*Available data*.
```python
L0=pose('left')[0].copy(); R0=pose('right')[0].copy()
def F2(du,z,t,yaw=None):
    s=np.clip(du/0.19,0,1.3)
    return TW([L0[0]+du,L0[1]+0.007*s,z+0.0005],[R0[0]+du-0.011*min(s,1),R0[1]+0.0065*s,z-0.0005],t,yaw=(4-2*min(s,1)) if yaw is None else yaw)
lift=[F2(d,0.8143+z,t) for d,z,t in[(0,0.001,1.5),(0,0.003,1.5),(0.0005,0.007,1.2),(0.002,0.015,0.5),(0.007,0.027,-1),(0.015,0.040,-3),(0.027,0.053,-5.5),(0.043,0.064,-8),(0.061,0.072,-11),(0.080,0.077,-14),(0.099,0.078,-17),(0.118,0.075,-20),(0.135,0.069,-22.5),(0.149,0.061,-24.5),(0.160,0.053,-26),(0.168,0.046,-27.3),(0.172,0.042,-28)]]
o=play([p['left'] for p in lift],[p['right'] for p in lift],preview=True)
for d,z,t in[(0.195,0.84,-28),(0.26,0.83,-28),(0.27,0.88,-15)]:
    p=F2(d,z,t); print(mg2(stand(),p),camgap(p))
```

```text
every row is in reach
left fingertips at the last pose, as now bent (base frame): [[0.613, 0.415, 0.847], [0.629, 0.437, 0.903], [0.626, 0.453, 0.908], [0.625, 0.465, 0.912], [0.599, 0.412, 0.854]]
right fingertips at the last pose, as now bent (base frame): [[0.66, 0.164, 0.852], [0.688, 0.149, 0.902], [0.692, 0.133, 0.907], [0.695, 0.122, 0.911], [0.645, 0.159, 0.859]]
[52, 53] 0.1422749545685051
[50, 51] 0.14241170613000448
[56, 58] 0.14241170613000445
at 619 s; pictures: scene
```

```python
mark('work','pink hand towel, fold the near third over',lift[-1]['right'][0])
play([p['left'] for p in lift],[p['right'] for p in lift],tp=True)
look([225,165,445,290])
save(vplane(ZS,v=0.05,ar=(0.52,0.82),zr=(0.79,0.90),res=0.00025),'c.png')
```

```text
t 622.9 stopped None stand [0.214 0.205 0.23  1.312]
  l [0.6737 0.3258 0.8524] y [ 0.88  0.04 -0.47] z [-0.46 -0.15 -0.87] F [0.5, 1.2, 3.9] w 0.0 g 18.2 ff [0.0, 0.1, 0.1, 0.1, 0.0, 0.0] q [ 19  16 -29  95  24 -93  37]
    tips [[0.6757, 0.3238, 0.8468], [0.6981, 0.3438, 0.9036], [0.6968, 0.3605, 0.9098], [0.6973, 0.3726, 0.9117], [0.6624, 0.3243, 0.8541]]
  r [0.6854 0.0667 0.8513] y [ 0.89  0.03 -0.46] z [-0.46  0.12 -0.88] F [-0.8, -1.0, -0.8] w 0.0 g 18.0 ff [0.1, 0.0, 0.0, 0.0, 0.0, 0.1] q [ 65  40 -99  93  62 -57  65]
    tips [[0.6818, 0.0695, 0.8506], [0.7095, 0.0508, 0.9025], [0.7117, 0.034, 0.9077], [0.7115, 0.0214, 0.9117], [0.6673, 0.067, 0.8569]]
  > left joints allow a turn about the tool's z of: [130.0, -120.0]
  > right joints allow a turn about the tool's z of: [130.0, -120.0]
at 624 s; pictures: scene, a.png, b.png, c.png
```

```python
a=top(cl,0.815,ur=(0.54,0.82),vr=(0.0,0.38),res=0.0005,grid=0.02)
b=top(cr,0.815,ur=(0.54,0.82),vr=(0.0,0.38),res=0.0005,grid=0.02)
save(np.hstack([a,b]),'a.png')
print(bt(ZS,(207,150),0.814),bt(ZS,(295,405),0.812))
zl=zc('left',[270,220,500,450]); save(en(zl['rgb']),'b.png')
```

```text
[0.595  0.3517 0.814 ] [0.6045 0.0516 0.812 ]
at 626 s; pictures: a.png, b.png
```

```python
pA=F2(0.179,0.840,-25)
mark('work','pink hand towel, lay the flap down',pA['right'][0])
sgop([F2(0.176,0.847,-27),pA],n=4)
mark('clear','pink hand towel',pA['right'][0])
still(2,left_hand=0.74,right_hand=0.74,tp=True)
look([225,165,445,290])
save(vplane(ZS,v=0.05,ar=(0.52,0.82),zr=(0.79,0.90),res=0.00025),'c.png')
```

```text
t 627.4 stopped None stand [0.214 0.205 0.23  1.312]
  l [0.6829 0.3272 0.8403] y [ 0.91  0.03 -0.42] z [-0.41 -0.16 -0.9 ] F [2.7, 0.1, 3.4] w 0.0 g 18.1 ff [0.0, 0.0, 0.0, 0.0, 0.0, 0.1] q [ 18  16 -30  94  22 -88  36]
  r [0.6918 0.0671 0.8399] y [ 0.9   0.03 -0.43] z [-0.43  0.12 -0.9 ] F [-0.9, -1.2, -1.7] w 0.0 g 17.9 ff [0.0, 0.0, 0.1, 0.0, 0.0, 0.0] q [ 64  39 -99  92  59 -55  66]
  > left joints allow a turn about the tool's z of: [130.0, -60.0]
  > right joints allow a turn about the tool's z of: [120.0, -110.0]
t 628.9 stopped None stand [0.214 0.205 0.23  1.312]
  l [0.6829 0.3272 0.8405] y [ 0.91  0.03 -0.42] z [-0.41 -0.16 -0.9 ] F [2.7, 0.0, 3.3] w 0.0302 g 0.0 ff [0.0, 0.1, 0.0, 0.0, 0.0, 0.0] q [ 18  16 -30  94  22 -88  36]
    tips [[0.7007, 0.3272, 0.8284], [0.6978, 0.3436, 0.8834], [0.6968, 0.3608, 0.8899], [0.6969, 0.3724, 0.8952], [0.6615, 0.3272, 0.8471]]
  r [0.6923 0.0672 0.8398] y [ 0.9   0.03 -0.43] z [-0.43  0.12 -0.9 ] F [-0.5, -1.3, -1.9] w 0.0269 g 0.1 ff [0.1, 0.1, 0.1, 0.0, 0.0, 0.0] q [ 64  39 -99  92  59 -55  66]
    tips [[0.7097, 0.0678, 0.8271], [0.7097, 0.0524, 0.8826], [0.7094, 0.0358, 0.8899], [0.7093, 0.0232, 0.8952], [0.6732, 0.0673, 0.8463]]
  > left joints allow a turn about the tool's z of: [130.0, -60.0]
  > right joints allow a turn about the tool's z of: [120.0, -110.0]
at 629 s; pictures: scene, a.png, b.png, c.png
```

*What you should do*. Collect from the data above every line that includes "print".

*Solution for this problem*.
    p=F2(d,z,t); print(mg2(stand(),p),camgap(p))
print(bt(ZS,(207,150),0.814),bt(ZS,(295,405),0.812))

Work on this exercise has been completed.